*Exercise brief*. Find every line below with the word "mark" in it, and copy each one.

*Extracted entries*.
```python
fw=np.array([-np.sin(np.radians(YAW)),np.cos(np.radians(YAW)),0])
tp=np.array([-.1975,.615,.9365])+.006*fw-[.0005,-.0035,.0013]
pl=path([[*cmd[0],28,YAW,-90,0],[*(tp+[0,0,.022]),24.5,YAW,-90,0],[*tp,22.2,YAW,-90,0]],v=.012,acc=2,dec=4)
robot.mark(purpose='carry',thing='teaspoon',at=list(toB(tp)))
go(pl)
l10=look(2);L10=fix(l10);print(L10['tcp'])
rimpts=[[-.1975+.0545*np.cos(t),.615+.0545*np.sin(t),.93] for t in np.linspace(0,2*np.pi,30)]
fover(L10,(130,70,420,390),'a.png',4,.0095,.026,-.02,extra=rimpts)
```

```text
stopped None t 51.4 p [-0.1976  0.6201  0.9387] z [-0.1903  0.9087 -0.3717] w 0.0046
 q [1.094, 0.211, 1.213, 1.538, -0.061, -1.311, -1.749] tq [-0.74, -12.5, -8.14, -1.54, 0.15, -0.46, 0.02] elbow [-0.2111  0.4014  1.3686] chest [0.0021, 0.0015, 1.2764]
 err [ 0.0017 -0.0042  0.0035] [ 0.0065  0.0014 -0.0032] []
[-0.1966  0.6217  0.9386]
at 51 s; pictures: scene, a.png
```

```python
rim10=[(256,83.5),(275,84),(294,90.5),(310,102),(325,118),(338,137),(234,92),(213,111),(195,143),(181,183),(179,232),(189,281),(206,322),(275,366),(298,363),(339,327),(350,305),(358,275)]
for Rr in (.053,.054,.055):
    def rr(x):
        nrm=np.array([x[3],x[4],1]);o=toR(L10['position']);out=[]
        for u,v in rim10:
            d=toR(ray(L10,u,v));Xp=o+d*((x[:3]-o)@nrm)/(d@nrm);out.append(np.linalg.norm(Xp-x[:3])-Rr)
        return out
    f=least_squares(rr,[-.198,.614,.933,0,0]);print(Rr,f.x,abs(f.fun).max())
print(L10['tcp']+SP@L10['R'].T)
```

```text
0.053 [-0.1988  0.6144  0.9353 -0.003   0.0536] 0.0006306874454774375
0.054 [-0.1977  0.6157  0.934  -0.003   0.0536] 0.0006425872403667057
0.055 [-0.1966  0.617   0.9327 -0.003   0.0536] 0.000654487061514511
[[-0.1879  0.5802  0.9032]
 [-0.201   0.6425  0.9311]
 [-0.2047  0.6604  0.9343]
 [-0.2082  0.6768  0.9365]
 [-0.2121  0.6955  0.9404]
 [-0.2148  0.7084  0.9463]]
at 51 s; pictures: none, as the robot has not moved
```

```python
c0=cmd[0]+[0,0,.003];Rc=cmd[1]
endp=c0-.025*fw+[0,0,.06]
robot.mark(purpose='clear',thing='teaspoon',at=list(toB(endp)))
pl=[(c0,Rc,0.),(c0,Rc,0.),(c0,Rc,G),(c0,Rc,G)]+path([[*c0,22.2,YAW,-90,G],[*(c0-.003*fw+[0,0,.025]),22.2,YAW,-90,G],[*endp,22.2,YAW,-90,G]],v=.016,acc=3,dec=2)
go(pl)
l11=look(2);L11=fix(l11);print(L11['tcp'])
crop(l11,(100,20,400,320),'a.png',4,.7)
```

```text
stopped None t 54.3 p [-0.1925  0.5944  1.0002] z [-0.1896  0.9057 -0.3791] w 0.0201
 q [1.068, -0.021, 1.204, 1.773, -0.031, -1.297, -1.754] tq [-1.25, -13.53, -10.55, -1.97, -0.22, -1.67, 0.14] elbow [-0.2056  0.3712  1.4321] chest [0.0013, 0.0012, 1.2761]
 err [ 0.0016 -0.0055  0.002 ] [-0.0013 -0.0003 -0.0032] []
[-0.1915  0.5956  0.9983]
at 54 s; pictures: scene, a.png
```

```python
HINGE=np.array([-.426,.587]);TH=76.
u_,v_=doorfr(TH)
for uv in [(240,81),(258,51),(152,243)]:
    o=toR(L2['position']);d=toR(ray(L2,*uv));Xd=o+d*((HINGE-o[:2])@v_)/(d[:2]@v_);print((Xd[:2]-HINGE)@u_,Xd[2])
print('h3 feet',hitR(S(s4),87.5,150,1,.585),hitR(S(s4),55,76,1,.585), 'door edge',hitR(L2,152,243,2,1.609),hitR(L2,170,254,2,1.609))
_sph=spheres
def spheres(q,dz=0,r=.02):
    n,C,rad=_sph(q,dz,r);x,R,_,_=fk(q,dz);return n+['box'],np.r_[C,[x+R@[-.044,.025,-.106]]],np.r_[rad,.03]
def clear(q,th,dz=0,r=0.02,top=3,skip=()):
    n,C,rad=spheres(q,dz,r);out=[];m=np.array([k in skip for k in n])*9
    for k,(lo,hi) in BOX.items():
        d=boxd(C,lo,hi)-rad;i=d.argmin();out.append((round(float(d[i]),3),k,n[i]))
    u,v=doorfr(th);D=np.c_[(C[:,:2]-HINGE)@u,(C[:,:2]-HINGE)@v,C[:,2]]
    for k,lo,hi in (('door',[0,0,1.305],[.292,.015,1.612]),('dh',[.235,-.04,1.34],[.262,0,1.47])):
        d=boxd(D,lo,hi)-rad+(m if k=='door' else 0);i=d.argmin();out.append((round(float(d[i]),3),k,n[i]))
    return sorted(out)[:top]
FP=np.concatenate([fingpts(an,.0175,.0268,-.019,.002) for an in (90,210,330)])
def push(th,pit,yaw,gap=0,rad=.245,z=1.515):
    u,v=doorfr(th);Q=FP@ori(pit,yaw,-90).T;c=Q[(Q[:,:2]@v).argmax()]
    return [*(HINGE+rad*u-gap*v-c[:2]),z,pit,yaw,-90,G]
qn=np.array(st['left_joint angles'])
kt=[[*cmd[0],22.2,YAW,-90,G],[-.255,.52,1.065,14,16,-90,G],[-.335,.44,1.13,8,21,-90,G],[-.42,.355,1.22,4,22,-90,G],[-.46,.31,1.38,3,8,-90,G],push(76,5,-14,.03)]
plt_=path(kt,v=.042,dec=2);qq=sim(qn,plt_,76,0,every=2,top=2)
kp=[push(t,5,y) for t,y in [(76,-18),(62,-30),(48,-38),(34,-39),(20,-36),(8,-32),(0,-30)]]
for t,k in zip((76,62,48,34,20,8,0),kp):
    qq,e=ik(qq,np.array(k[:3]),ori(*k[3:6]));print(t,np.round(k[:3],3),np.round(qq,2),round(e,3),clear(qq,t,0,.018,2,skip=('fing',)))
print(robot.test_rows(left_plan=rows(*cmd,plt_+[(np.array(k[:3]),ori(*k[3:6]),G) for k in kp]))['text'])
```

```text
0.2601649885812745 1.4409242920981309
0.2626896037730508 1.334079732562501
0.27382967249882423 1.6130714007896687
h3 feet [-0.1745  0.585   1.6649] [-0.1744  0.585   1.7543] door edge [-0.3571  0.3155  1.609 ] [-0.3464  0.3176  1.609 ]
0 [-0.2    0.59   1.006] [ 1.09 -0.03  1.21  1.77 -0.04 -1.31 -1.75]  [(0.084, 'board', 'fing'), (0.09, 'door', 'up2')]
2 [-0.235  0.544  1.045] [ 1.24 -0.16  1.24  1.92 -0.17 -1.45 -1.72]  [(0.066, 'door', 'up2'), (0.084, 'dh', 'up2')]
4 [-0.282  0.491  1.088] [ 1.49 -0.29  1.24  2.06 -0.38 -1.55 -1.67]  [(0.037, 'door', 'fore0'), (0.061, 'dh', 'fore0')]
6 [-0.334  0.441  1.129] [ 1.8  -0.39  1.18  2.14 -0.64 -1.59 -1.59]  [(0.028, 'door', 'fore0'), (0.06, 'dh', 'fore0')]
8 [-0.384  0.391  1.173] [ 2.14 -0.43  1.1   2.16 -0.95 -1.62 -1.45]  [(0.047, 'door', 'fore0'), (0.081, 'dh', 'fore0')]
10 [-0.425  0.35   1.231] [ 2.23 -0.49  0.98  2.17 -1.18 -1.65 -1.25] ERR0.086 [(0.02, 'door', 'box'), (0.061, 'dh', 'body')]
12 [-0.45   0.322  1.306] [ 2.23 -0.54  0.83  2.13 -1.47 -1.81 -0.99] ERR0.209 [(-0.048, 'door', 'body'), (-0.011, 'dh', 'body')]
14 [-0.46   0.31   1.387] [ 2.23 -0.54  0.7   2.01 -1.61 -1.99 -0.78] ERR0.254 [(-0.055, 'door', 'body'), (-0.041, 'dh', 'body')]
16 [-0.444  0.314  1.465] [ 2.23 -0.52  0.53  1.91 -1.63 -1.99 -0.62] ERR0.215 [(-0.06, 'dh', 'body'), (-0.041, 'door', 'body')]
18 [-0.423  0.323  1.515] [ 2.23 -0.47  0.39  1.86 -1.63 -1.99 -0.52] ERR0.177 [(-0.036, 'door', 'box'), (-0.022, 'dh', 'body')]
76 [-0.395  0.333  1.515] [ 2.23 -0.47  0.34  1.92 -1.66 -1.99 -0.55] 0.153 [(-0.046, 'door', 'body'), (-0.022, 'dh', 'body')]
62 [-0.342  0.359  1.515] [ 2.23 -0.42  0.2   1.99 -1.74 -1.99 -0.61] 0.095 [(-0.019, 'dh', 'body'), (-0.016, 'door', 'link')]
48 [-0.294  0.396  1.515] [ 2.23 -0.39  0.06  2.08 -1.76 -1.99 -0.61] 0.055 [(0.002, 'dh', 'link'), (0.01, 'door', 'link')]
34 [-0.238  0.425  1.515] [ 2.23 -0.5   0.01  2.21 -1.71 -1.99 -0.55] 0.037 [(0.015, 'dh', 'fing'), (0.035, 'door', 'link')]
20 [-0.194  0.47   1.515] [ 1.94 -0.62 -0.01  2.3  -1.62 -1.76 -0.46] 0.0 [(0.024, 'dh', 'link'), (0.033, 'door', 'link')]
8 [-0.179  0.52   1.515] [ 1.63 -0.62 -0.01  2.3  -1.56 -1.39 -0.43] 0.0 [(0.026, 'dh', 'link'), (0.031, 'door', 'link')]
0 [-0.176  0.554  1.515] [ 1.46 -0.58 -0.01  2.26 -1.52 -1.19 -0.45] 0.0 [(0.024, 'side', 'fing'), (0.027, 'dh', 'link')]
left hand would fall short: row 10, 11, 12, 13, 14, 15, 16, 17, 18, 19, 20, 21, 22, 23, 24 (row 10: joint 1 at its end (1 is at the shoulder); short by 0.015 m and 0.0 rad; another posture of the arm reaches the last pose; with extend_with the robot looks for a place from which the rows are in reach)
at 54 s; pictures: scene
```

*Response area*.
robot.mark(purpose='carry',thing='teaspoon',at=list(toB(tp)))
robot.mark(purpose='clear',thing='teaspoon',at=list(toB(endp)))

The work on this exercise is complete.